И Лене самой досталось порядком. Несколько дней подряд она помогала расчищать площадки от горелых ящиков и зерна.

К тем сведениям, которые приносила Лена, Надя добавляла свои. Ей пришлось делать то, чем должна была заниматься Валя. Ей удалось узнать, что в район товарной станции прибыла германская моторизованная дивизия почти с тысячью автомашин и шестью платформами с артиллерией.

Теперь Надя передавала радиограммы дважды в день.

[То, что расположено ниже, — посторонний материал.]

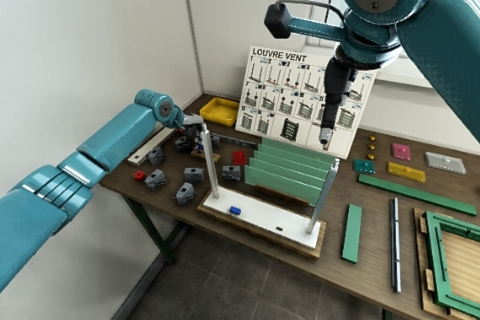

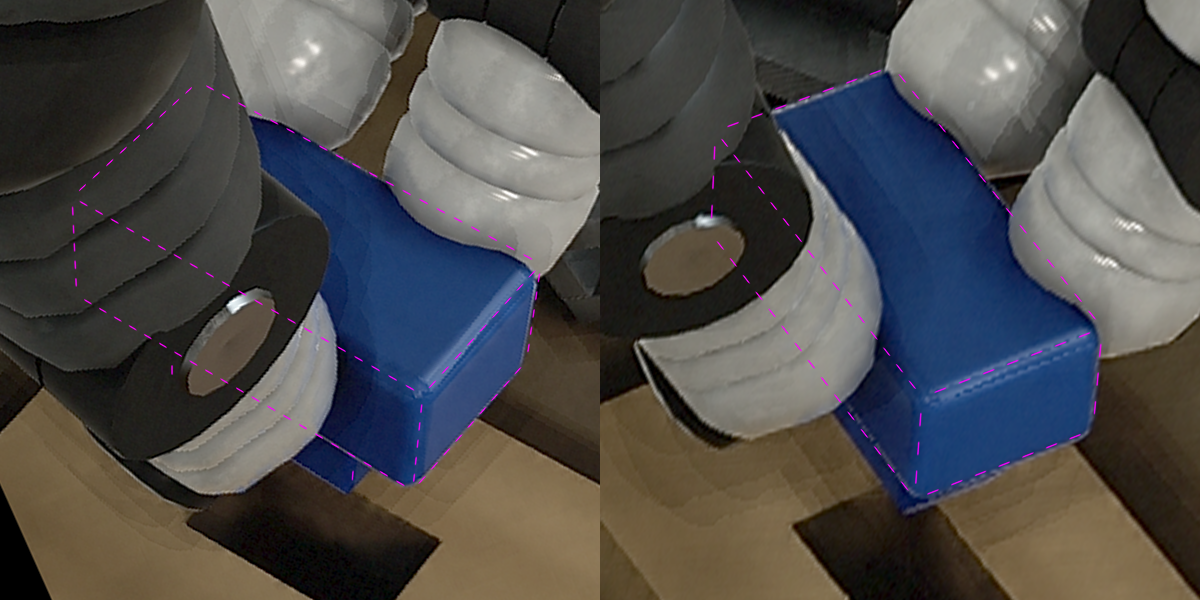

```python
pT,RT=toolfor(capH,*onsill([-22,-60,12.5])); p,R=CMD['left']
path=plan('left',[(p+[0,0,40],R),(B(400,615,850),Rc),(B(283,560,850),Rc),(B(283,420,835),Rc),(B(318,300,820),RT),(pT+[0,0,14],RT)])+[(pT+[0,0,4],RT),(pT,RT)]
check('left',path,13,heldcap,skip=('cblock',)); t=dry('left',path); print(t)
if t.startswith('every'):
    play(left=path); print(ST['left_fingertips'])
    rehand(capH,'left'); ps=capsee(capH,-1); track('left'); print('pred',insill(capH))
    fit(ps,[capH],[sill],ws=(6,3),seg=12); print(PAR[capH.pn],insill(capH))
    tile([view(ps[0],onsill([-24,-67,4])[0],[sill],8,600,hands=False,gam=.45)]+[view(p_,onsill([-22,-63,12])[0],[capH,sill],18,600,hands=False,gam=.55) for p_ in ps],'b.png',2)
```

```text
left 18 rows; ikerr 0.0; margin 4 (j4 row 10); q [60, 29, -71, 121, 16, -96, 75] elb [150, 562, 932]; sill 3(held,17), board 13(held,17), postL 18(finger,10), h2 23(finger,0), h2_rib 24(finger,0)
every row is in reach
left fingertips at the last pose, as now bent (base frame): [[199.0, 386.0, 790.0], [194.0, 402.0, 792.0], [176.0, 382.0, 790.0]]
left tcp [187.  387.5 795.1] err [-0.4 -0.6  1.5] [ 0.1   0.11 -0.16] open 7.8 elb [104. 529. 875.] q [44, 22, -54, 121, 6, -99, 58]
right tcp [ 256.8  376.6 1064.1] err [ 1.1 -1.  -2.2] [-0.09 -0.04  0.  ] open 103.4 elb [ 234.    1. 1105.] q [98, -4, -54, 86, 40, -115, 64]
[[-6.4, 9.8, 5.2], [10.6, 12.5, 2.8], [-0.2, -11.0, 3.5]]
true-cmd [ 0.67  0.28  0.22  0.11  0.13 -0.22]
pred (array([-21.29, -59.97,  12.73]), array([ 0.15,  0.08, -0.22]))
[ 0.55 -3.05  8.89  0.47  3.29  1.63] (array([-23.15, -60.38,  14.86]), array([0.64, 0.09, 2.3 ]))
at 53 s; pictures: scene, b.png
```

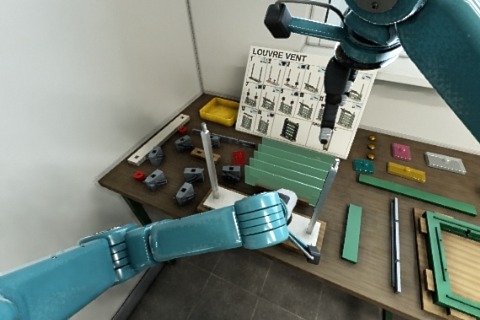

Однажды Лена, дежурившая у окна, чтобы предупредить об опасности, заметила пеленгатор, который показался из-за дальнего угла. Надя тут же на полуслове оборвала передачу. Машина медленно проехала под их окнами и удалилась.

Потом, уже после войны девушек часто спрашивали, как же это они могли так часто выходить в эфир, а гитлеровцы не запеленговали их рации. У этой загадки есть ответ. Дело, конечно, не в «везении». Через Одессу непрерывно передвигались новые части со своими штабами и рациями. Служба радиоразведки не успевала привыкнуть к позывным и тональности одних раций, как они исчезали и место их занимали другие. Рация девушек как бы тонула в яростном перестуке морзянки.

Глава шестая

МУЖСКОЙ КОСТЮМ

Почти каждый день в «Зеетранспортштелле» — чрезвычайное происшествие. То чья-то невидимая рука сотрет с поданной к причалу баржи надпись «хлеб» и напишет «горох», а потом, когда ее загрузят горохом, окажется, что гороха мало, баржа на четверть не загружена, а догружать ее зерном невозможно — оно смешается с горохом. Отправлять же незагруженную баржу нельзя, и сам черт не решит, что теперь с ней делать. То каким-то странным образом из полной цистерны на землю выльется керосин, то на складах возникнут пожары, и самое удивительное в том, что пламя охватывает их именно тогда, когда на постах стоят немецкие часовые, а все двери тщательно заперты и опломбированы.

Попеску усилил охрану. Гестапо арестовало нескольких рабочих и инженеров, чехи и поляки были взяты под особый контроль, но количество диверсий не уменьшалось.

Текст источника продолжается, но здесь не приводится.